Access control is one of the most common ways to start addressing all of these issues for any type of facility. Let’s take a moment to see how these situations can be reasonably addressed without having a fundraiser or passing a bond issue to pay for them. 

First, let’s make reference to the most common platform in security systems design as developed by the American Society for Industrial Security (ASIS Int’l): detect, deter, delay, respond. Appropriate fencing addresses these first three aspects. 

Let’s also dismiss the myth that improved security means a bigger lock on the front door. Security actually begins at the perimeter. Depending on the threat against your facility, detection at the perimeter as an integrated technology with the fence line is a good starting point.

Detection can be accomplished by several means from sophisticated video surveillance to buried cable or fence applied sensors (see sidebar). Depending on the fence material, the sensors applied to it can be completely covert and tamper-resistant. These sensors can actuate lighting, trigger alarms, or send a message to an assigned observation point, notifying security officers of a possible event. 

Downgraded Perimeter Security Can Be Costly in the Long Run
Next is the fence itself, which acts as a deterrent, as well as a way to delay intruders. The type and quality of fence materials used will determine the degree of deterrence and length of delay that can be achieved. 

Several of the ASIS vulnerability assessment models indicate that a heavy gauge chain-link fence with barbed wire atop will delay an intruder for 4 seconds. Ornamental products allow 1 minute or more in the same application. This may seem to be an insignificant amount of time, but in security, seconds count. 

Unfortunately, fences can be the aspect of most projects that has the greatest potential for waste. As fencing comes into the construction schedule at the very end, many times the type of fence implemented, not to mention the quality of the product used, is downgraded significantly to make up for budget overruns in earlier construction phases. The unfortunate result is that a poor quality fence is installed, which becomes the eyesore of the community and a maintenance nightmare. 

The stronger the platform used, the greater the potential will be for the threat to move to another location. It should be noted, however, that making the fence higher with more threatening obstacles such as barbed wire or razor tape gains little, if any, in performance, not to mention the poor message it sends to the surrounding community. 

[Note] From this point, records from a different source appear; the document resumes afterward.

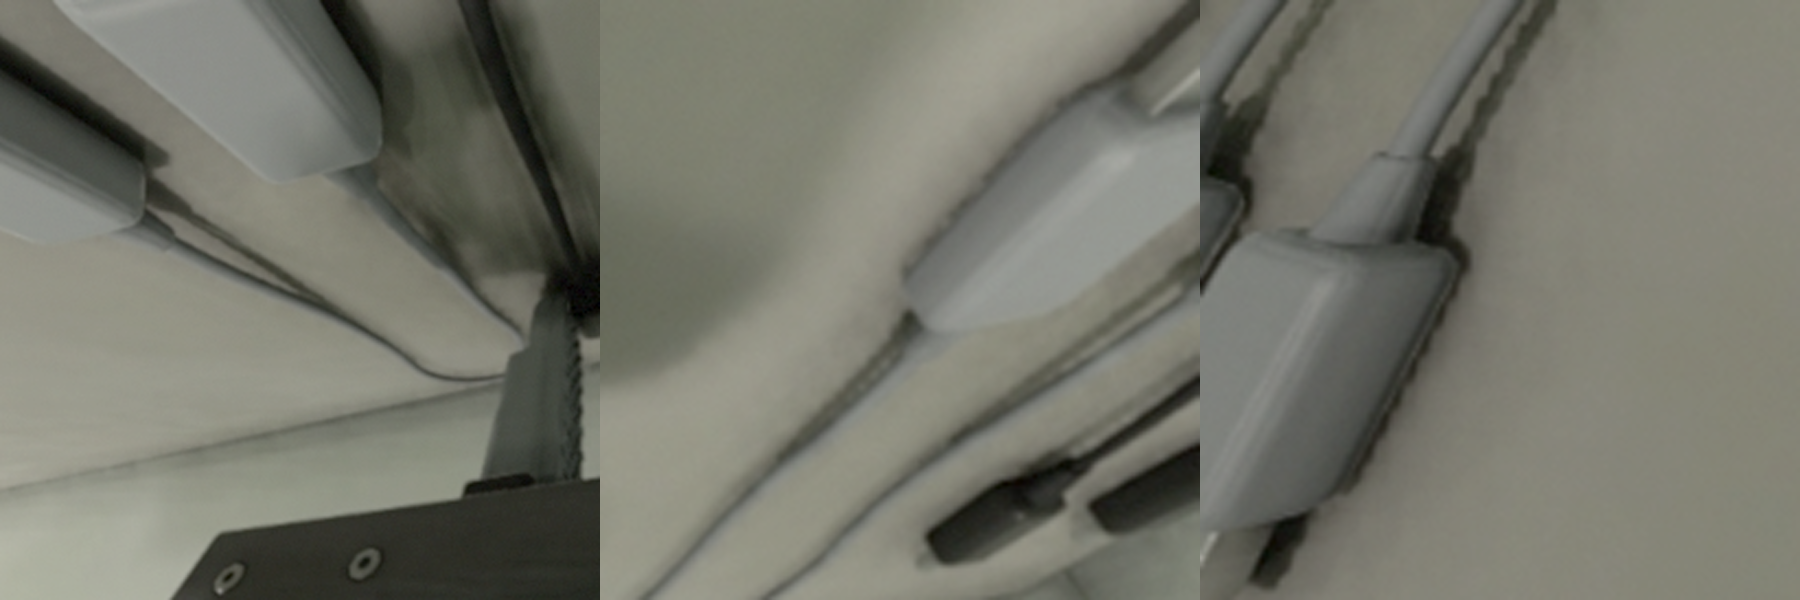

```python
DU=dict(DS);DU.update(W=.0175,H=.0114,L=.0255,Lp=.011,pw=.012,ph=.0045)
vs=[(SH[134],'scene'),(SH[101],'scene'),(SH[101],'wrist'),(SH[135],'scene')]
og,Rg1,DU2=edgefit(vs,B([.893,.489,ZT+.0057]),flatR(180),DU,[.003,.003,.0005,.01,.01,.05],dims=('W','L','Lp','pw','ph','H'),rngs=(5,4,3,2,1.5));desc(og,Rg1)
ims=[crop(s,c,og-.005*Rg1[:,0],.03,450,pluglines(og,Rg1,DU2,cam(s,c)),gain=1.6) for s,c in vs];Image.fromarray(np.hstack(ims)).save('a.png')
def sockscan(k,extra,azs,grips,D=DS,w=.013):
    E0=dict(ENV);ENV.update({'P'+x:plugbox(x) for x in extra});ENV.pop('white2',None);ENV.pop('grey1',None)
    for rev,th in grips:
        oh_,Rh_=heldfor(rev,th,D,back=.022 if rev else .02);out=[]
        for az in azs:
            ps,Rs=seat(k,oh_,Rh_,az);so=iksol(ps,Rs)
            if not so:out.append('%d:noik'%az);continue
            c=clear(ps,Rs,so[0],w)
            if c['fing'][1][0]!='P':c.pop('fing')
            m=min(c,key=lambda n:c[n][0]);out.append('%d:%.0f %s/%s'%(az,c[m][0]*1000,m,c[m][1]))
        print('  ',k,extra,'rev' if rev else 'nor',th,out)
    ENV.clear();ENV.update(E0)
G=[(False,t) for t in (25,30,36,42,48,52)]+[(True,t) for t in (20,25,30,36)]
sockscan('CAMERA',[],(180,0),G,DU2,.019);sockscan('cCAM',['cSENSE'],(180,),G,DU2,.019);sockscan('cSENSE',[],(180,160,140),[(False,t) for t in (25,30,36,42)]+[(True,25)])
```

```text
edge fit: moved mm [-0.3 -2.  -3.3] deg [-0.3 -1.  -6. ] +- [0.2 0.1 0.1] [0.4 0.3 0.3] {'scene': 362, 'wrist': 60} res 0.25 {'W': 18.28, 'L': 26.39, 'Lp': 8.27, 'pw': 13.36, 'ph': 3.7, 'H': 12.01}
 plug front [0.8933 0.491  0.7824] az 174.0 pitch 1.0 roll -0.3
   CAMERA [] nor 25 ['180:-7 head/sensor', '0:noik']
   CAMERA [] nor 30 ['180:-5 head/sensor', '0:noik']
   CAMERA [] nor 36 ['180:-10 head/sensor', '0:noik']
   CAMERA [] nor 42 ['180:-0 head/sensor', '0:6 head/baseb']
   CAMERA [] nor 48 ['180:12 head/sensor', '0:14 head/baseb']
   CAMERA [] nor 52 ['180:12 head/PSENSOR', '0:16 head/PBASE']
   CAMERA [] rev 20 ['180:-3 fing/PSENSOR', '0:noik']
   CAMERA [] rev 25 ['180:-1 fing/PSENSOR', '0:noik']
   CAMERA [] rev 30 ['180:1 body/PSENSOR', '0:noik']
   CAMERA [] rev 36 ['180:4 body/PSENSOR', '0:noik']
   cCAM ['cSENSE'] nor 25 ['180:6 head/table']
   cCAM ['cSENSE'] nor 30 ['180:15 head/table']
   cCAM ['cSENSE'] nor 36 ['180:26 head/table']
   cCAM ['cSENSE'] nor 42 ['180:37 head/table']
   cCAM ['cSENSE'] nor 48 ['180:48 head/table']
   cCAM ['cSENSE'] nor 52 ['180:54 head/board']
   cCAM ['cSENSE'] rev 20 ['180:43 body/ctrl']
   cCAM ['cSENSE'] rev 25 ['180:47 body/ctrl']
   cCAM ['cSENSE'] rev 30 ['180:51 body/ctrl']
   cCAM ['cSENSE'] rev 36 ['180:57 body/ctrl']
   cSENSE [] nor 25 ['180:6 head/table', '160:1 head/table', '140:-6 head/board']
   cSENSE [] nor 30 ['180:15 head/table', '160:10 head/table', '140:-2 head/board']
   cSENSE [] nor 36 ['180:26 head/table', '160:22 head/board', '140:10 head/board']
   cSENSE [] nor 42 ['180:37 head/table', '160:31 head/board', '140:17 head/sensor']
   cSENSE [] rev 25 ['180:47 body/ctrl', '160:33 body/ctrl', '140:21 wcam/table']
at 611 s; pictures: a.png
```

When It Comes to Quality, Not All Fences Are Created Equal
It is important then, for a campus fence to not only provide adequate protection, but also be aesthetically pleasing. A significant shift in materials used by schools has taken place recently. Now, campuses can use an ornamental steel fence, moving away from traditional chain link. 

A challenge involved with ornamental fence materials is selecting a product that has the same durability against rust and color fade, aligning with the life cycle of other materials used on the project. This can be achieved by doing some investigation that is normally not done by campus officials. 

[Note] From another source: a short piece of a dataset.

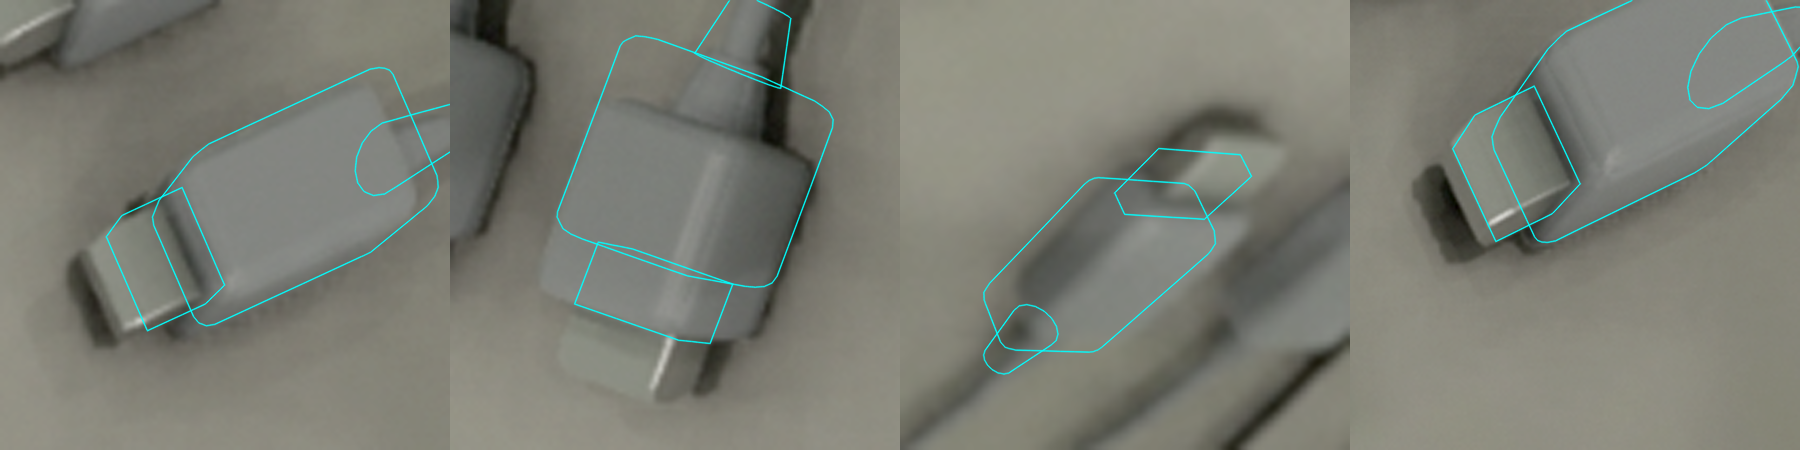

There are many ornamental products available, most of which are fabricated in a local fence installer’s shop. Unfortunately, many products are said to be powder coated, carry a 10-year+ warranty, or a variety of other claims that are simply not true. 

A factory-applied coating with independent testing for durability should be available in writing from the manufacturer. The base material should be “prime” as opposed to a secondary material that is often used. Evidence of demonstrated performance against rusting, cracking, excessive fading or peeling of the coating should be available by the manufacturer to back up durability claims. 

Regardless of the verbal claims made by many, shop-fabricated fence panels, galvanized or not, with a finish coat of paint will begin rusting within months. This tragically begins a maintenance cycle of sanding and painting every couple of years, which averages about 20 percent of the cost of the original fence. 

In light of these issues, it is important to be cautious when selecting a fence product. 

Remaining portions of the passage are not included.